He said he rarely goes out but occasionally does visit and go to movies, otherwise spends most of his time at home watching television or DVDs as he is dyslexic and has difficulty reading.
On his self-assessed Oswestry questionnaire he reports the following:
CLINICAL ASSESSMENT
He was a well looking man with short brown hair and a beard who walked with a stick in his left hand, putting weight through this and limping on the left leg. The gait was not antalgic nor was it neuromuscular. He weighed 65 kg.
Head/Neck
There was some tenderness to the left at C6 and a full range of cervical movement in all directions with no pain with compressional distraction.
Upper Limbs
These had a normal appearance with no laxity, swellings, callosity or tremor and he had a full range of upper limb movement and normal reflexes.
Back/Spine
There was slight asymmetry and mild tenderness throughout the spine from T4 to the sacrum, maximum to the left at L2 and L4. On forward flexion the fingertips came to the knees with extension at 20 degrees and on lateral flexion the fingertips came to the lower thigh with rotation at 30 degrees to both sides. Spinal rhythm was normal.

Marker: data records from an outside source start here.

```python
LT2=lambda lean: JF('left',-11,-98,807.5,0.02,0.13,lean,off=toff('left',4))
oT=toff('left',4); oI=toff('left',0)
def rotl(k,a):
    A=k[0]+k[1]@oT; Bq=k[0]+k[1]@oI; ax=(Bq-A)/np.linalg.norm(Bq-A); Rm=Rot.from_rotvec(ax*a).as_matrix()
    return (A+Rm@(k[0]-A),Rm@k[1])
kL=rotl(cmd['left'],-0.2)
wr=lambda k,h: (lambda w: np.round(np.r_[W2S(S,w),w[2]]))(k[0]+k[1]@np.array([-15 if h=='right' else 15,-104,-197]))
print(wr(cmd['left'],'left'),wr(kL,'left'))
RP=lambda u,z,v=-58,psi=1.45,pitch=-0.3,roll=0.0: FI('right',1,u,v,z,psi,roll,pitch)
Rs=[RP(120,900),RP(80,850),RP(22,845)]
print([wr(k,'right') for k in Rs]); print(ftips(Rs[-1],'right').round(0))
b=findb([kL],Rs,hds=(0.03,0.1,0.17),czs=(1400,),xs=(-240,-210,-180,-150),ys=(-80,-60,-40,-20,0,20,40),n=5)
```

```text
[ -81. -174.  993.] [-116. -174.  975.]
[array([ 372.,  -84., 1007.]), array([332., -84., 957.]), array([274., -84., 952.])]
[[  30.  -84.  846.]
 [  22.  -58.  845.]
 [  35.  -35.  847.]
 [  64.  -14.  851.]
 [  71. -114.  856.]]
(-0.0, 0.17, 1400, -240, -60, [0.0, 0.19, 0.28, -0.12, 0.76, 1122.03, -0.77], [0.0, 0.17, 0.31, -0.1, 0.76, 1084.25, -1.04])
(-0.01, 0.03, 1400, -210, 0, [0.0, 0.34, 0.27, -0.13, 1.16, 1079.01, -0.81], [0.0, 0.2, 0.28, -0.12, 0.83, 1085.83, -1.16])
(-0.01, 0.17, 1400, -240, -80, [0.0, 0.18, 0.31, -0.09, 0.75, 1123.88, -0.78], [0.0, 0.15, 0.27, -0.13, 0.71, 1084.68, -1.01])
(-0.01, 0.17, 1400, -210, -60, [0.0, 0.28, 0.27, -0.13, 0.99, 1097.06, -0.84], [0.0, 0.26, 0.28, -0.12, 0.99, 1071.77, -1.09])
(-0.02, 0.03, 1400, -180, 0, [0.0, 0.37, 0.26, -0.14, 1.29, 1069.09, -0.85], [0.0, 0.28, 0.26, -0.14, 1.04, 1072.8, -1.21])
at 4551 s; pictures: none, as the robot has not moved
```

Head Compression and Simulated Rotation Tests were equivocal.
Lower Limbs
There was normal alignment and there was no gluteal wasting or evidence of lower limb wasting.
Straight-leg raising was 90 degrees on both sides and he had reasonable abdominal muscles on active bilateral straight-leg raising.
Reflexes were symmetrical and intact with motor and sensory examination being normal. Slump and Femoral Stretch Tests were both negative.
Quadriceps circumference on the left was reduced by 0.5 cm which was within normal limits and calf circumference is equal.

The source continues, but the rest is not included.